Lancelot reminds Galehaut of the promise he made, and asks that once he has won the battle with King Arthur he will surrender to him and subject himself to the King’s mercy. For the love he has for Lancelot, Galehaut agrees, and is welcomed into Arthur’s court. Guinevere, knowing that the Black Knight is lodging with Galehaut, asks him to bring the knight to her. Galehaut engineers a meeting between Guinevere and the Black Knight, whom she learns is Lancelot, and who declares his love for her, which he has believed she returned as when they last parted Guinevere had called him “dear friend”. Emphasising to the queen how much she owed to Lancelot, and the depth of his feeling for her, Galehaut tells her that she should “Grant him your love; be loyal to him for all the years of your life.” After some reflection Guinevere replies “I solemnly promise that my love will be entirely his, as his is entirely mine”, which she and Lancelot seal with a kiss.
Knights of the Round Table
Galehaut and Lancelot become firm companions and have many adventures together. When Arthur decides to invite Lancelot to become a Knight of the Round Table Galehaut, afraid that he will lose him, reveals that “You [Lancelot] are all the world to me, and you know that I am yours”. He asks Arthur to make him a Knight of the Round Table as well, so that the two can continue to be together.
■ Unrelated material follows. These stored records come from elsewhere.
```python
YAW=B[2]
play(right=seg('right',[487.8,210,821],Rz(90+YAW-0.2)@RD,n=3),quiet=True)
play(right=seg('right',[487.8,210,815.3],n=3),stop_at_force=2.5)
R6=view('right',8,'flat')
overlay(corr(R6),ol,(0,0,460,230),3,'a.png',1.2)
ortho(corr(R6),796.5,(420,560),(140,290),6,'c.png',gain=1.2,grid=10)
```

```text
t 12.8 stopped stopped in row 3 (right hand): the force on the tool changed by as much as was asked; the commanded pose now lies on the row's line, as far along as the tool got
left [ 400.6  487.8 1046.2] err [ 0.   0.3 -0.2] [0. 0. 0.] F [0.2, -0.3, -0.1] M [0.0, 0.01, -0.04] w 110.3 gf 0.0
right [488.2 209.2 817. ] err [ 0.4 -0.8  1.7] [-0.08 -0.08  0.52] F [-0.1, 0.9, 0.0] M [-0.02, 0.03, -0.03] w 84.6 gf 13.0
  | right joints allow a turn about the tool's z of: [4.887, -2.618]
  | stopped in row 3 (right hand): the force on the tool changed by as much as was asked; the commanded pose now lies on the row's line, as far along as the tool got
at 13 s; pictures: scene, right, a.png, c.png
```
When they return to Galehaut’s kingdom of Sorelois he finds that his castles are crumbling, and he is troubled by a recurring dream. He summons a soothsayer, who tells him that Lancelot is going to be the cause of his death.
Some years later Lancelot is captured while out hunting, and is taken to the home of King Arthur’s sister, the sorceress Morgan the Fay after having been rescued by some of her men. After a fruitless search for him, Galehaut becomes ill and depressed, and believing that Lancelot must be dead he dies of a broken heart. When Lancelot himself dies later in the story he is buried in Galehault’s tomb.
It was not uncommon in antiquity for warrior lovers to be buried together, as in the examples of Achilles and Patroclus, or the two medieval knights Amis and Amille; Scandinavian warrior lovers had been buried together since around 2000 BC. In the opinion of the writer and researcher James Neil, the clear intention of the authors of the Vulgate was to indicate a sexual relationship between Galehaut and Lancelot. While Lancelot is clearly portrayed as bisexual, the depiction of Galehaut has a “distinctly homosexual orientation”, “one of the great homoerotic portraits of Medieval literature”.
Homophobia seems to have spread across Europe during the 14th and 15th centuries, which may go some way to explaining why the relationship between Galehaut and Lancelot has been omitted from later versions of the legend.